This year, I read The Right To Be Cold by Sheila Watt-Cloutier. The book explores Sheila’s journey to protect the Arctic—a fight not just for the Inuit in Canada but also for the communities in Russia, Scandinavia, and Alaska who rely on a cold climate to maintain their way of life.
One passage in particular really struck a chord with me, probably because I work in communications. Sheila observes that so many campaigns about Arctic preservation focus almost entirely on the animals—the emaciated polar bears stranded on shrinking ice floes. It’s as if these campaigns can’t go without a polar bear to get their point across. But there’s rarely any mention of the people who live there, maintaining their history, culture, and way of life.
This made me wonder: How have we, as a society, become more empathetic toward animals than people?
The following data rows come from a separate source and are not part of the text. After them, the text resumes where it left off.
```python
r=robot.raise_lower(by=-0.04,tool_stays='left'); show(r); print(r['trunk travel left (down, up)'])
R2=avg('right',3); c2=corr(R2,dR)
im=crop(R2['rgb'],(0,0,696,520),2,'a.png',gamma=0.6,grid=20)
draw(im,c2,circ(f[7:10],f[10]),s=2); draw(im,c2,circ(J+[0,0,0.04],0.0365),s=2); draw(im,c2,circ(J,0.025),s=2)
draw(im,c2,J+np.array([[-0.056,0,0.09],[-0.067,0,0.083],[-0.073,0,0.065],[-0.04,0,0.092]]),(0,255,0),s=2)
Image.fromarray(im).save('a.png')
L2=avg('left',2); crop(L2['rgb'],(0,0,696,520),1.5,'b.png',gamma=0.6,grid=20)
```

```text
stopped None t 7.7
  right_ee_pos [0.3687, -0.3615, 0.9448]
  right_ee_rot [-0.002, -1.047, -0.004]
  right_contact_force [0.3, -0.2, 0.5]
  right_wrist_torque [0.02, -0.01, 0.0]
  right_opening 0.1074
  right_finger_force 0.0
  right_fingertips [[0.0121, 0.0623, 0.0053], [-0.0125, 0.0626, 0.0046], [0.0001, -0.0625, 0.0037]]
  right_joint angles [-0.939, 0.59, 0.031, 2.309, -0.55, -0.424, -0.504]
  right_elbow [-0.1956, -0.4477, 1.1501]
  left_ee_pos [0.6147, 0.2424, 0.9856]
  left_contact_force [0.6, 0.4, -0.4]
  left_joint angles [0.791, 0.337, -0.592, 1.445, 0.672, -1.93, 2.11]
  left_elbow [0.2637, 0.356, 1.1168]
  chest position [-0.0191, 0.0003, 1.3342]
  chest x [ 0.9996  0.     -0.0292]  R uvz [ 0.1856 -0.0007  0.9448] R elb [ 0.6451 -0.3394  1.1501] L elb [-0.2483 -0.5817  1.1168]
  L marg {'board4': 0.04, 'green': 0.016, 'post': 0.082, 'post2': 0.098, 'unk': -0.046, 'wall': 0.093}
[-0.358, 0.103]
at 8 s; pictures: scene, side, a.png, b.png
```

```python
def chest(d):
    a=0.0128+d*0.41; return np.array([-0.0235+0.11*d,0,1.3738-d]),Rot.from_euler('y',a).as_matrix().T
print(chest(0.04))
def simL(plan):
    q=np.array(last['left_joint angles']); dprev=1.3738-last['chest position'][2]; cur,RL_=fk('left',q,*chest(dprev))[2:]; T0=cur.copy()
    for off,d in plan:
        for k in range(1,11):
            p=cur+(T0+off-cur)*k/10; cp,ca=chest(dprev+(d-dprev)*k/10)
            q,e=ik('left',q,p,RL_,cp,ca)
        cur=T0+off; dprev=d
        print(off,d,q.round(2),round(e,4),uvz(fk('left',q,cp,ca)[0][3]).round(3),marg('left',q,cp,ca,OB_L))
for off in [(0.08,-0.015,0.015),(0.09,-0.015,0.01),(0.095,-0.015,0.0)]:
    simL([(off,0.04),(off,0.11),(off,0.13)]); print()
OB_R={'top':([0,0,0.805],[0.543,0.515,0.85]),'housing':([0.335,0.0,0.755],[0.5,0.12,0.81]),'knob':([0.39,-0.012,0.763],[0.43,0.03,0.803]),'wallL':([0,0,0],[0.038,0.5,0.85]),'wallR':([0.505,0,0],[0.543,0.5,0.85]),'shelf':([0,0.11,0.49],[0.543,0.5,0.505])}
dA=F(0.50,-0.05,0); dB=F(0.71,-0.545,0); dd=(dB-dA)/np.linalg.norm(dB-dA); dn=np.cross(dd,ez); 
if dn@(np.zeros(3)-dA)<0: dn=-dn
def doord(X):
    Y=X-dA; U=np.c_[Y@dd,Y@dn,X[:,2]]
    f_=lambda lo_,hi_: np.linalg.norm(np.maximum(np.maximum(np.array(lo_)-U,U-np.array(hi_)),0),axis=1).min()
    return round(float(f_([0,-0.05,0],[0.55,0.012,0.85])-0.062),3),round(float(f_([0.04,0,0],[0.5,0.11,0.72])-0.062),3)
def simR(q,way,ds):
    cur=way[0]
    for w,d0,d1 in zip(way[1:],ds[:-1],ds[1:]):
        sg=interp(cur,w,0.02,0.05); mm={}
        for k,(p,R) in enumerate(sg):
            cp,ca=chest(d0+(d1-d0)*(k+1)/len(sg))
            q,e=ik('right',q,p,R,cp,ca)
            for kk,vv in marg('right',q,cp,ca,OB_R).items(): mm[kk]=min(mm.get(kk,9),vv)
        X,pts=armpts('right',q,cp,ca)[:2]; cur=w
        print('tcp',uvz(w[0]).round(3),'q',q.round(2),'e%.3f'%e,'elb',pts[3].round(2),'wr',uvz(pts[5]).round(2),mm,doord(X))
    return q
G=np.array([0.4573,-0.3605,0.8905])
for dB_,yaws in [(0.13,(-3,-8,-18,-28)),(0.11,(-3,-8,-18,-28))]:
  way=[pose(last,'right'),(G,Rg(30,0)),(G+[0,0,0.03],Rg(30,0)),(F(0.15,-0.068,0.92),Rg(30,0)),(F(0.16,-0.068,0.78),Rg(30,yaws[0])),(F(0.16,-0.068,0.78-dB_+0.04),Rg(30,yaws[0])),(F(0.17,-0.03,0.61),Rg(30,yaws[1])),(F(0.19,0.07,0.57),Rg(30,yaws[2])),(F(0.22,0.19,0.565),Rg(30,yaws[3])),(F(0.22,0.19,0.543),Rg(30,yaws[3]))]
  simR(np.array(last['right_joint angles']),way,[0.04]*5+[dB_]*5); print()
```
It seems to me that as we’ve grown more individualistic, we’ve started to see people as flawed or self-serving. It’s like we’re all too focused on protecting our own slice of comfort and security. And I get it! For decades, our cities and social structures have encouraged us to look out for ourselves, to keep to ourselves, and to measure success by our personal gains. The climate crisis is asking us to expand our empathy and connect with people that we’ll never meet. Yet, as Sheila points out, preserving the Arctic not only protects a culture it also benefits the world as the Arctic acts as the world’s refrigerator.
So, why don’t more Arctic campaigns show the faces of the people who live there? Maybe it’s because we’re all caught up in securing our own future, even if it comes at someone else’s expense. So we depict the Arctic as a place where few live, a frozen landscape where only animals roam. And if that land becomes unlivable for its people, it’s almost as if they never existed so we haven’t lost anything at all.